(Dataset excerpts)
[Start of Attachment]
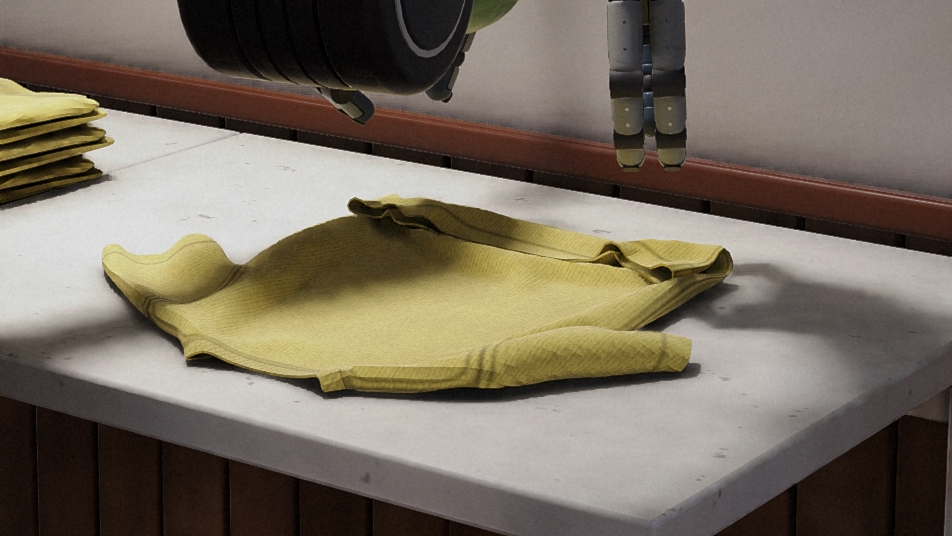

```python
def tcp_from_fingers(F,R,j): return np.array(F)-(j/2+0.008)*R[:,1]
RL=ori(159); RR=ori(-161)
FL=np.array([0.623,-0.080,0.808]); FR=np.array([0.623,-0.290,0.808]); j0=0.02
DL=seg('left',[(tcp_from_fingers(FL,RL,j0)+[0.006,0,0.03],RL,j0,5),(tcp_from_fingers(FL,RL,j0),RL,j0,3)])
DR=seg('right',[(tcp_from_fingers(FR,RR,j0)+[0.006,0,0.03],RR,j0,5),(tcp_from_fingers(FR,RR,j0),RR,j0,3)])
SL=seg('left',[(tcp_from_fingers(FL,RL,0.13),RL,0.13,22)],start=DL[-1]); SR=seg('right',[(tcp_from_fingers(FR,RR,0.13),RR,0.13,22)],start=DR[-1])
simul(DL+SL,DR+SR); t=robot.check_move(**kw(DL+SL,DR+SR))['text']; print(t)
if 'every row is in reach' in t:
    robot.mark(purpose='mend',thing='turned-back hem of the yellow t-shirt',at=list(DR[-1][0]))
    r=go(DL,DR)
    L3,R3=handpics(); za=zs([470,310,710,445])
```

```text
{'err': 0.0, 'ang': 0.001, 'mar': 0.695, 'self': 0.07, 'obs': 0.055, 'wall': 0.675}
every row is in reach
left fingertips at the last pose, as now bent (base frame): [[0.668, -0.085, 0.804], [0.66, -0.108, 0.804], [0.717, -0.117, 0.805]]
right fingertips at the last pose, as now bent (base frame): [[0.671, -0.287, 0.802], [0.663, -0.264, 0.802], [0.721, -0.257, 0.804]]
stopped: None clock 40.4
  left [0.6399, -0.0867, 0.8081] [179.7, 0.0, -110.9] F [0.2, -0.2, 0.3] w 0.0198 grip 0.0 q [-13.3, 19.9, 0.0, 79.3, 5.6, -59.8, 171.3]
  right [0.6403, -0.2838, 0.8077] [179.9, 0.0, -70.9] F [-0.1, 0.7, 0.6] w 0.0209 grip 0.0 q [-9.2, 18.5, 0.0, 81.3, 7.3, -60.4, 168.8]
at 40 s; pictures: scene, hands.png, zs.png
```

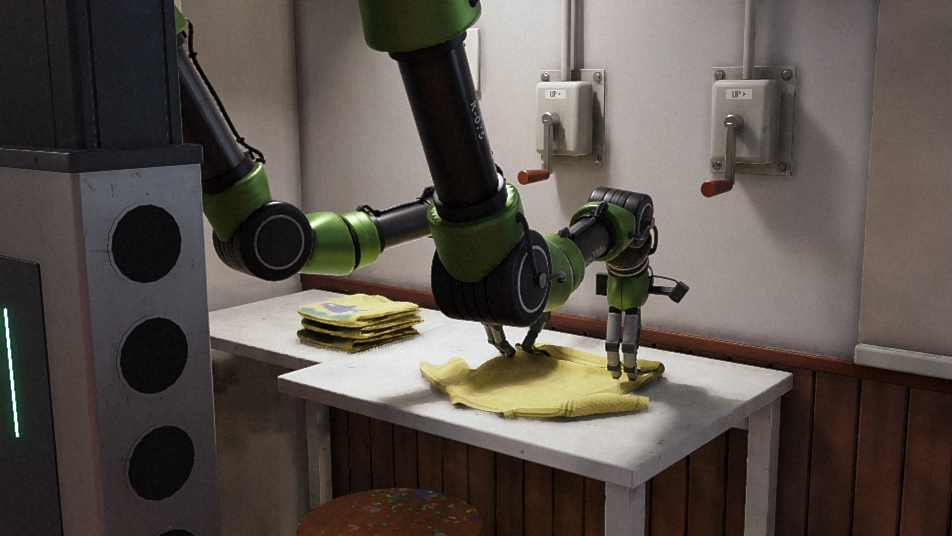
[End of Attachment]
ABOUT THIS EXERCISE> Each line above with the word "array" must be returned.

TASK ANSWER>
def tcp_from_fingers(F,R,j): return np.array(F)-(j/2+0.008)*R[:,1]
FL=np.array([0.623,-0.080,0.808]); FR=np.array([0.623,-0.290,0.808]); j0=0.02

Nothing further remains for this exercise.